On disttags (was: Choosing rpm-release for fc1 and fdr add-on rpms)

Michael Schwendt fedora at wir-sind-cool.org
Wed May 12 14:10:33 UTC 2004


On Wed, 12 May 2004 15:44:53 +0200, Ralf Corsepius wrote:

> All I read on the "old Fedora Project" home page
> (http://www.fedora.us/wiki/PackageNamingGuidelines) is:
> ...
> C-4. Dist tag
> ...
>   0.fdr.%{X}.%{disttag}
> ...
> 
> AFAIS, this doesn't match with what Fedora.US currently ships: 

It does. %{disttag} is the target distribution and evaluates to rh80,
rh90, 1, 2, and so on. %{X} is what you increase with each package
revision. Example:

  foo-1.0-0.fdr.4.rh80

%X = 4
%disttag = rh80
 
> It also does not seem to cover conventions on
> * Replacement packages

Do you mean upgrades of what is included within Fedora Core?
Obviously, %release must be higher than the current %release of
the package in Fedora Core, but preferably lower than the next
security Update.

> * 3rd party add-on packages
> both wrt. FedoraCore/RedHat and FedoraCore/RedHat+Fedora.US.
> 
> In my understanding, for replacement packages the "leading 0" must match
> the FC/RH version the package is supposed to replace, while third party
> packages are supposed to use a custom %{disttag}, while leaving the rest
> of the Fedora.US release-tag intact.

That part I didn't understand. What is a "replacement package"?
 
> Let's try to apply the GuideLines to an example:
> A package of mine requires perl-XML-LibXML-Common.
> 
> Neither Fedora Core 1 nor Fedora.US ship perl-XML-LibXML-Common, but
> Fedora Core 2 has it.
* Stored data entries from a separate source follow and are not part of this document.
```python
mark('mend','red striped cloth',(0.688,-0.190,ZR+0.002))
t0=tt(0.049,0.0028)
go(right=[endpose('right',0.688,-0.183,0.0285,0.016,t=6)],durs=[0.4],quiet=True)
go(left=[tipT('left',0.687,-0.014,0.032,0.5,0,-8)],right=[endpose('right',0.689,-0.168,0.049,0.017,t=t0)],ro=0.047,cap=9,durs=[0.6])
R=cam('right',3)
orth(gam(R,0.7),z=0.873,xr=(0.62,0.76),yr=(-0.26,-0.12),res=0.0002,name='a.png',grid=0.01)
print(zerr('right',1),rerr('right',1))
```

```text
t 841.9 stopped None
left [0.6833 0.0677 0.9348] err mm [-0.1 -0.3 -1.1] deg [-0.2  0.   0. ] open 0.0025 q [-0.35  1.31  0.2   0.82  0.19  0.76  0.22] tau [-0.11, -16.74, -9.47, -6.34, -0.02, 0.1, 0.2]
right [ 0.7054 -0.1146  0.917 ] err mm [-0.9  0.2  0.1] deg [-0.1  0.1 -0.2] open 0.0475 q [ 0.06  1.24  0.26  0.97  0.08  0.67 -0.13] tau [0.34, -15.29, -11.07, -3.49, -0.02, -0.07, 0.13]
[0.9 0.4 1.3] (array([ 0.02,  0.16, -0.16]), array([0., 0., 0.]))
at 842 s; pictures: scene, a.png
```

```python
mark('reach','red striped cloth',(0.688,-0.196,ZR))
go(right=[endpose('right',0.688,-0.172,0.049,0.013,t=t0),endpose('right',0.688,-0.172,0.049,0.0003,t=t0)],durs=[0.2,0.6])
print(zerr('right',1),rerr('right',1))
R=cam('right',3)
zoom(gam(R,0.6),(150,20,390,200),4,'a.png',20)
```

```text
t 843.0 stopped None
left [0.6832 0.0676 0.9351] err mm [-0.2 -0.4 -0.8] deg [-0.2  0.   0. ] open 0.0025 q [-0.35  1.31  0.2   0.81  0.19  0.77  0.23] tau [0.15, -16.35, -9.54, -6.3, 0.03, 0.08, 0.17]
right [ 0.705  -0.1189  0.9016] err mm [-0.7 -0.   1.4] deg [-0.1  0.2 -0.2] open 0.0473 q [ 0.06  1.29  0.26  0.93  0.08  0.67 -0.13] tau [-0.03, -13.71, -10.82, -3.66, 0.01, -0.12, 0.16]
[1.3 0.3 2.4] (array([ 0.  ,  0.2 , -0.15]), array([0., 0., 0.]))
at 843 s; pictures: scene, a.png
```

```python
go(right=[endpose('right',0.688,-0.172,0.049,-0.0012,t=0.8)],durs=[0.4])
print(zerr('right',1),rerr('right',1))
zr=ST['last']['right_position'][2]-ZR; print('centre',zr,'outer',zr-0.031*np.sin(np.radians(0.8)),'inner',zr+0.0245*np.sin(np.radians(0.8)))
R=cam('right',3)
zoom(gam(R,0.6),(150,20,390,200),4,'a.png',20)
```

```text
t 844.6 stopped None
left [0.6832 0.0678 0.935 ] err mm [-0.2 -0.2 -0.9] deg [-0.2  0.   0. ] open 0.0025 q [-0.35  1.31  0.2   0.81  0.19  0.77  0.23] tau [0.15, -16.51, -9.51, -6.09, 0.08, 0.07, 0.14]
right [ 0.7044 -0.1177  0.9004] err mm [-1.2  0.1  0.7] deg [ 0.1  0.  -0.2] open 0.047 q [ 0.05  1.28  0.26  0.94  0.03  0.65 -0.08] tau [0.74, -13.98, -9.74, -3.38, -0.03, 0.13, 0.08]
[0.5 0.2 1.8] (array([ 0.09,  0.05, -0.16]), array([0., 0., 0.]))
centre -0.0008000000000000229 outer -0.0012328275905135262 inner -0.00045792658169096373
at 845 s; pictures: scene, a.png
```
There is a package proposal pending for months in
> Fedora.US's QA to add perl-XML-LibXML-Common to Fedora.US/FC1, but ATM
> it is not available for FC1.

Then review and approve Ville's package.
 
> As I want to release my "pkg" for FC1 *now*, I'd have to release a
> perl-XML-LibXML-Common legacy package for FC1 *now*. However, I actually
> do not want to maintain a perl-XML-LibXML-Common myself and want the
> Fedora.US/FC1-Extras package to replace mine, once it will/should be
> released.
> 
> How to choose the "release-tag" for my "temporary legacy package", that
> an upgrade from FC1->FC2 will replace my perl-XML-LibXML-Common rpm with
> that shipped with FC2 and that a potential release of
> perl-XML-LibXML-Common by Fedora.US will replace my package?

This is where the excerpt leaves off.